Luckily for Lia Siegelman, a visiting scientist at NASA’s Jet Propulsion Laboratory in Pasadena, California, the rough seas posed no challenge for her scientific sidekick: a tagged southern elephant seal.
Equipped with a specialized sensor reminiscent of a small hat, the seal swam more than 3,000 miles (4,800 kilometers) on a three-month voyage, much of it through the turbulent, eddy-rich waters of the Antarctic Circumpolar Current. The seal made around 80 dives at depths ranging from 550 to 1,090 yards (500 to 1,000 meters) per day during this time. All the while, it collected a continuous stream of data that has provided new insight into how heat moves vertically between ocean layers in this volatile region — insight that brings us one step closer to understanding how much heat from the Sun the ocean there is able to absorb.
For a new paper published recently in Nature Geoscience, Siegelman and her co-authors combined the seal’s data with satellite altimetry data. The satellite data of the ocean surface showed where the swirling eddies were within the current and which eddies the seal was swimming through. Analyzing the combined dataset, the scientists paid particular attention to the role smaller ocean features played in vertical heat transport. Siegelman was surprised by the results.
“These medium-sized eddies are known to drive the production of small-scale fronts — sudden changes in water density similar to cold and warm fronts in the atmosphere,” she said. “We found that these fronts were evident some 500 meters [550 yards] into the ocean interior, not just in the surface layer like many studies suggest, and that they played an active role in vertical heat transport.”
According to Siegelman, their analysis showed that these fronts act like ducts that carry a lot of heat from the ocean interior back to the surface. “Most current modeling studies indicate that the heat would move from the surface to the ocean interior in these cases, but with the new observational data provided by the seal, we found that that’s not the case,” she said.
Why It Matters
The ocean surface layer can absorb only a finite amount of heat before natural processes, like evaporation and precipitation, kick in to cool it down. When deep ocean fronts send heat to the surface, that heat warms the surface layer and pushes it closer to its heat threshold. So essentially, in the areas where this dynamic is present, the ocean isn’t able to absorb as much heat from the Sun as it otherwise could.
Current climate models and those used to estimate Earth’s heat budget don’t factor in the effects of these small-scale ocean fronts, but the paper’s authors argue that they should.
“Inaccurate representation of these small-scale fronts could considerably underestimate the amount of heat transferred from the ocean interior back to the surface and, as a consequence, potentially overestimate the amount of heat the ocean can absorb,” Siegelman said. “This could be an important implication for our climate and the ocean’s role in offsetting the effects of global warming by absorbing most of the heat.”

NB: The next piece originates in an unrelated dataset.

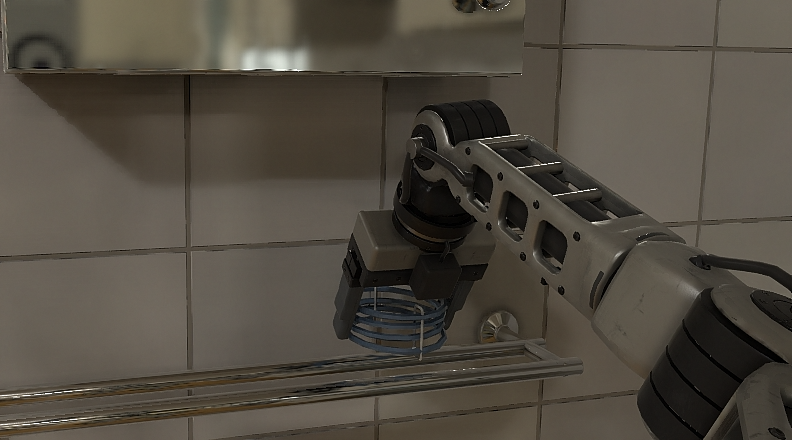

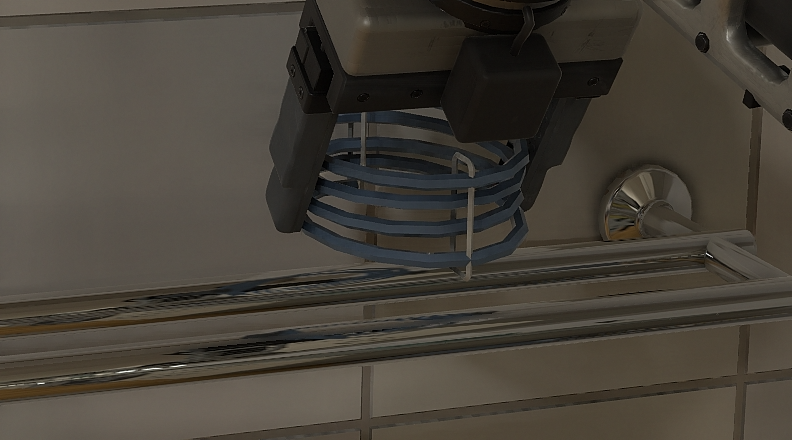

The scientists say this phenomenon is also likely present in other turbulent areas of the ocean where eddies are common, including the Gulf Stream in the Atlantic Ocean and the Kuroshio Extension in the North Pacific Ocean.
Although their results are significant, Siegelman says more research is needed to fully understand and quantify the long-term effects these fronts may have on the global ocean and our climate system. For example, the study is based on observations in the late spring and early summer. Results may be more pronounced during winter months, when these small-scale fronts tend to be stronger. This body of research will also benefit from additional studies in other locations.
Reference: “Enhanced upward heat transport at deep submesoscale ocean fronts” by Lia Siegelman, Patrice Klein, Pascal Rivière, Andrew F. Thompson, Hector S. Torres, Mar Flexas and Dimitris Menemenlis, 2 December 2019, Nature Geoscience.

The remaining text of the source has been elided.